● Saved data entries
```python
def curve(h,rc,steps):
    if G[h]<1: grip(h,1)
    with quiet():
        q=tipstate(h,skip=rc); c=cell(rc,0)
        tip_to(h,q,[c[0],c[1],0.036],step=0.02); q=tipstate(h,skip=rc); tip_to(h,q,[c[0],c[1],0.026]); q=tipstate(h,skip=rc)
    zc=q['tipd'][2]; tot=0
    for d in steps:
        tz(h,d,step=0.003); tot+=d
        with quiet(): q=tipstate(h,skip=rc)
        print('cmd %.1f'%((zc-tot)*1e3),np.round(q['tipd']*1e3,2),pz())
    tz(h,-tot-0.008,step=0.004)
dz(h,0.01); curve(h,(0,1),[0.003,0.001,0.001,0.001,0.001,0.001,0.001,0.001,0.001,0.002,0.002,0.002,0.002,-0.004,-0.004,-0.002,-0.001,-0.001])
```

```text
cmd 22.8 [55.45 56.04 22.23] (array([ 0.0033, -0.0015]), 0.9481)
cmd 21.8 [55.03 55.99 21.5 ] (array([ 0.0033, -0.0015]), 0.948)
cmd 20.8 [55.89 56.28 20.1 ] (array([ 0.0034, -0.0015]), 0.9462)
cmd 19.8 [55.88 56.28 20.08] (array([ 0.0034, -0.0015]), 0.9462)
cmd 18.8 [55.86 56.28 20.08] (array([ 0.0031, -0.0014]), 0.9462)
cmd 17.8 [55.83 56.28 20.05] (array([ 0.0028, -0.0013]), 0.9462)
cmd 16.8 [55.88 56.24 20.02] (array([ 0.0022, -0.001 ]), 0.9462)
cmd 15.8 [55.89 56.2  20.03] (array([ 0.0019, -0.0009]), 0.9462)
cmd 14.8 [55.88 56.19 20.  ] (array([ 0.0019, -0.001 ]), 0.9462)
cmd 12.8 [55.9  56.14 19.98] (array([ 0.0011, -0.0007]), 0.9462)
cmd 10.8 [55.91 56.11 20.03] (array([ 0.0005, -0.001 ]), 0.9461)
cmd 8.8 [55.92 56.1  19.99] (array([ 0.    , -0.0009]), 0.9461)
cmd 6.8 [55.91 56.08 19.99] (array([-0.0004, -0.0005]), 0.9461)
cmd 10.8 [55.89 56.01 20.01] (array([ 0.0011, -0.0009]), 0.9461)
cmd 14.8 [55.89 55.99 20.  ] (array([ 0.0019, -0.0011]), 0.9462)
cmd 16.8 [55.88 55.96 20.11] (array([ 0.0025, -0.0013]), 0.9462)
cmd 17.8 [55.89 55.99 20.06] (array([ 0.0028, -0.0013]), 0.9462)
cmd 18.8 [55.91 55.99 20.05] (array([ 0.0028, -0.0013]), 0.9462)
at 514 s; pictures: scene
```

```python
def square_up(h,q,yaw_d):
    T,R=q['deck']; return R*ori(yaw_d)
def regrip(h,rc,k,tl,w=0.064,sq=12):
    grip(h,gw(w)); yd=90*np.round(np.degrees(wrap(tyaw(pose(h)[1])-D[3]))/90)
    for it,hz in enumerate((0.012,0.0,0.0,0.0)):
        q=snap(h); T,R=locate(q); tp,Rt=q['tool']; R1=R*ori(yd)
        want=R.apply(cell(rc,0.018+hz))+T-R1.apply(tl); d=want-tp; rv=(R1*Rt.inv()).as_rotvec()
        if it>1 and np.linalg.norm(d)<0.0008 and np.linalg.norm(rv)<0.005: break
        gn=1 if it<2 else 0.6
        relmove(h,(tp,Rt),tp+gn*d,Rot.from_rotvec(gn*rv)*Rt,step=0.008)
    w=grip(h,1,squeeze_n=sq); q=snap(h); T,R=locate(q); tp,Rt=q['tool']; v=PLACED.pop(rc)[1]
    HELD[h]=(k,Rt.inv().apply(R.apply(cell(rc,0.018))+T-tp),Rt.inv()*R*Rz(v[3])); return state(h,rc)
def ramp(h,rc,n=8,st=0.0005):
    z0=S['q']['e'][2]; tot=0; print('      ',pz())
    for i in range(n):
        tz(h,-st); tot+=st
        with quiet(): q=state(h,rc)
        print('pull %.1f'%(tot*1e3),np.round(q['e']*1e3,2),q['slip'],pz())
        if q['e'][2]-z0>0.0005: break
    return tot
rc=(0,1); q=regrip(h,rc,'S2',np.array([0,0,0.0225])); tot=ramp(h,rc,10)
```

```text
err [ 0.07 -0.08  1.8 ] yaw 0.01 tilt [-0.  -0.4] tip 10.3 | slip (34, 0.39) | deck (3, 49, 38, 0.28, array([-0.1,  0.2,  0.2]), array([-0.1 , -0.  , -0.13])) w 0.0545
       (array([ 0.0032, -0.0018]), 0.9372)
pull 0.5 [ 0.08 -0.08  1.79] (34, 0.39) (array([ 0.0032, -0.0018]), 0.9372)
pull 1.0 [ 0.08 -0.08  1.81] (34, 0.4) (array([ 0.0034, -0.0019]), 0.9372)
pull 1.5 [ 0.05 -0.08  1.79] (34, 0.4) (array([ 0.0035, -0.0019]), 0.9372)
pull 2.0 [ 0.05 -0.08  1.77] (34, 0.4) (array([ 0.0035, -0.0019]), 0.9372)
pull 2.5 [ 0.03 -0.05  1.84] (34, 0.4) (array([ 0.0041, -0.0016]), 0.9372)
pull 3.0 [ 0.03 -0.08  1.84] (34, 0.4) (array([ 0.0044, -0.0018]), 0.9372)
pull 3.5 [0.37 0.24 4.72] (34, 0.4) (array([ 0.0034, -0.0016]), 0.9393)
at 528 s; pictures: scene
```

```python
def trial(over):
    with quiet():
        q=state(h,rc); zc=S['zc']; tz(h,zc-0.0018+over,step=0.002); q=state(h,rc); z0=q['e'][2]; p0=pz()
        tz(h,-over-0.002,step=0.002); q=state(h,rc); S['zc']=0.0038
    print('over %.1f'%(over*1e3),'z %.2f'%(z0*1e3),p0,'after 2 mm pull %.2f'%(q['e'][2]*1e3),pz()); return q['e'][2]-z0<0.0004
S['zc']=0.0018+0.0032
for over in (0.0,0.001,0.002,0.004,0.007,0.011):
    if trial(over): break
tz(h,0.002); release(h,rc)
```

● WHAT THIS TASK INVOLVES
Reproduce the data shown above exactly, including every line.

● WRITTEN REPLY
```python
def curve(h,rc,steps):
    if G[h]<1: grip(h,1)
    with quiet():
        q=tipstate(h,skip=rc); c=cell(rc,0)
        tip_to(h,q,[c[0],c[1],0.036],step=0.02); q=tipstate(h,skip=rc); tip_to(h,q,[c[0],c[1],0.026]); q=tipstate(h,skip=rc)
    zc=q['tipd'][2]; tot=0
    for d in steps:
        tz(h,d,step=0.003); tot+=d
        with quiet(): q=tipstate(h,skip=rc)
        print('cmd %.1f'%((zc-tot)*1e3),np.round(q['tipd']*1e3,2),pz())
    tz(h,-tot-0.008,step=0.004)
dz(h,0.01); curve(h,(0,1),[0.003,0.001,0.001,0.001,0.001,0.001,0.001,0.001,0.001,0.002,0.002,0.002,0.002,-0.004,-0.004,-0.002,-0.001,-0.001])
```

```text
cmd 22.8 [55.45 56.04 22.23] (array([ 0.0033, -0.0015]), 0.9481)
cmd 21.8 [55.03 55.99 21.5 ] (array([ 0.0033, -0.0015]), 0.948)
cmd 20.8 [55.89 56.28 20.1 ] (array([ 0.0034, -0.0015]), 0.9462)
cmd 19.8 [55.88 56.28 20.08] (array([ 0.0034, -0.0015]), 0.9462)
cmd 18.8 [55.86 56.28 20.08] (array([ 0.0031, -0.0014]), 0.9462)
cmd 17.8 [55.83 56.28 20.05] (array([ 0.0028, -0.0013]), 0.9462)
cmd 16.8 [55.88 56.24 20.02] (array([ 0.0022, -0.001 ]), 0.9462)
cmd 15.8 [55.89 56.2  20.03] (array([ 0.0019, -0.0009]), 0.9462)
cmd 14.8 [55.88 56.19 20.  ] (array([ 0.0019, -0.001 ]), 0.9462)
cmd 12.8 [55.9  56.14 19.98] (array([ 0.0011, -0.0007]), 0.9462)
cmd 10.8 [55.91 56.11 20.03] (array([ 0.0005, -0.001 ]), 0.9461)
cmd 8.8 [55.92 56.1  19.99] (array([ 0.    , -0.0009]), 0.9461)
cmd 6.8 [55.91 56.08 19.99] (array([-0.0004, -0.0005]), 0.9461)
cmd 10.8 [55.89 56.01 20.01] (array([ 0.0011, -0.0009]), 0.9461)
cmd 14.8 [55.89 55.99 20.  ] (array([ 0.0019, -0.0011]), 0.9462)
cmd 16.8 [55.88 55.96 20.11] (array([ 0.0025, -0.0013]), 0.9462)
cmd 17.8 [55.89 55.99 20.06] (array([ 0.0028, -0.0013]), 0.9462)
cmd 18.8 [55.91 55.99 20.05] (array([ 0.0028, -0.0013]), 0.9462)
at 514 s; pictures: scene
```

```python
def square_up(h,q,yaw_d):
    T,R=q['deck']; return R*ori(yaw_d)
def regrip(h,rc,k,tl,w=0.064,sq=12):
    grip(h,gw(w)); yd=90*np.round(np.degrees(wrap(tyaw(pose(h)[1])-D[3]))/90)
    for it,hz in enumerate((0.012,0.0,0.0,0.0)):
        q=snap(h); T,R=locate(q); tp,Rt=q['tool']; R1=R*ori(yd)
        want=R.apply(cell(rc,0.018+hz))+T-R1.apply(tl); d=want-tp; rv=(R1*Rt.inv()).as_rotvec()
        if it>1 and np.linalg.norm(d)<0.0008 and np.linalg.norm(rv)<0.005: break
        gn=1 if it<2 else 0.6
        relmove(h,(tp,Rt),tp+gn*d,Rot.from_rotvec(gn*rv)*Rt,step=0.008)
    w=grip(h,1,squeeze_n=sq); q=snap(h); T,R=locate(q); tp,Rt=q['tool']; v=PLACED.pop(rc)[1]
    HELD[h]=(k,Rt.inv().apply(R.apply(cell(rc,0.018))+T-tp),Rt.inv()*R*Rz(v[3])); return state(h,rc)
def ramp(h,rc,n=8,st=0.0005):
    z0=S['q']['e'][2]; tot=0; print('      ',pz())
    for i in range(n):
        tz(h,-st); tot+=st
        with quiet(): q=state(h,rc)
        print('pull %.1f'%(tot*1e3),np.round(q['e']*1e3,2),q['slip'],pz())
        if q['e'][2]-z0>0.0005: break
    return tot
rc=(0,1); q=regrip(h,rc,'S2',np.array([0,0,0.0225])); tot=ramp(h,rc,10)
```

```text
err [ 0.07 -0.08  1.8 ] yaw 0.01 tilt [-0.  -0.4] tip 10.3 | slip (34, 0.39) | deck (3, 49, 38, 0.28, array([-0.1,  0.2,  0.2]), array([-0.1 , -0.  , -0.13])) w 0.0545
       (array([ 0.0032, -0.0018]), 0.9372)
pull 0.5 [ 0.08 -0.08  1.79] (34, 0.39) (array([ 0.0032, -0.0018]), 0.9372)
pull 1.0 [ 0.08 -0.08  1.81] (34, 0.4) (array([ 0.0034, -0.0019]), 0.9372)
pull 1.5 [ 0.05 -0.08  1.79] (34, 0.4) (array([ 0.0035, -0.0019]), 0.9372)
pull 2.0 [ 0.05 -0.08  1.77] (34, 0.4) (array([ 0.0035, -0.0019]), 0.9372)
pull 2.5 [ 0.03 -0.05  1.84] (34, 0.4) (array([ 0.0041, -0.0016]), 0.9372)
pull 3.0 [ 0.03 -0.08  1.84] (34, 0.4) (array([ 0.0044, -0.0018]), 0.9372)
pull 3.5 [0.37 0.24 4.72] (34, 0.4) (array([ 0.0034, -0.0016]), 0.9393)
at 528 s; pictures: scene
```

```python
def trial(over):
    with quiet():
        q=state(h,rc); zc=S['zc']; tz(h,zc-0.0018+over,step=0.002); q=state(h,rc); z0=q['e'][2]; p0=pz()
        tz(h,-over-0.002,step=0.002); q=state(h,rc); S['zc']=0.0038
    print('over %.1f'%(over*1e3),'z %.2f'%(z0*1e3),p0,'after 2 mm pull %.2f'%(q['e'][2]*1e3),pz()); return q['e'][2]-z0<0.0004
S['zc']=0.0018+0.0032
for over in (0.0,0.001,0.002,0.004,0.007,0.011):
    if trial(over): break
tz(h,0.002); release(h,rc)
```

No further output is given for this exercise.